The prosecutor, as counsel for the public interest, is especially bound by the tenets of sound professional judgment, based upon a thorough knowledge of the law, to avoid jeopardizing without reason or need the validity of a just conviction. It is the logical culmination of all of these considerations that high risk-taking by the prosecutor ... at trial may well violate the higher standards of professional trial competence and subvert the public interest in the proper performance of the prosecutor’s function.

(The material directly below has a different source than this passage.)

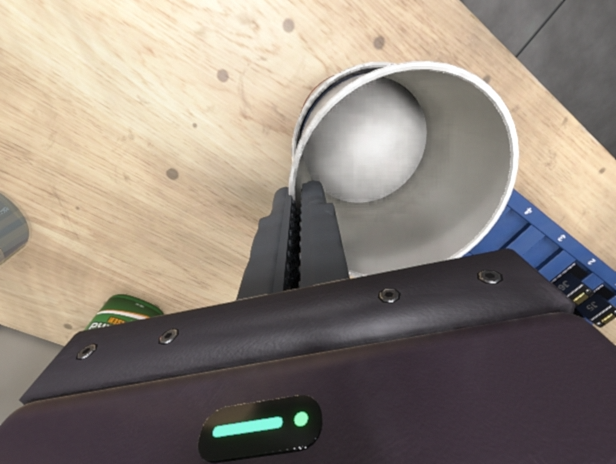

(Emphasis in original). Particularly in this case, in view of the strong evidence available to him, the District Attorney had no reason or need to jeopardize the validity of a just conviction by engaging in high-risk tactics.

The entry is:

Judgments of conviction affirmed. 
      
      . The presiding justice was wrong in his original ruling that the evidence of the content of the message received by the prosecutrix was inadmissible hearsay. That content was not hearsay for the specifically identified purpose for which its proponent, the State, was offering it; namely, the state of the prosecutrix’s mind when, as shown by evidence admitted without objection, she went into hysterics upon hearing the message. The State offered that evidence merely to show that the prosecutrix was put on notice that someone thought she might have contracted herpes from Dube. It was irrelevant whether Dube in truth had herpes. By the definition set forth in M.R.Evid. 801(c), testimony of the notice given to the prosecutrix was not hearsay. See State v. Dutremble, 392 A.2d 42, 46 (Me.1978).
     
      
      . The defense attorney did object to the argumentative form of certain questions posed by the State's attorney during cross-examination of Dube.
     
      
      . Defense counsel objected at trial, for other reasons, to some of the present claimed improprieties, but did not request a mistrial or otherwise represent to the presiding justice that, whatever his ruling, the conduct jeopardized Dube’s right to a fair trial.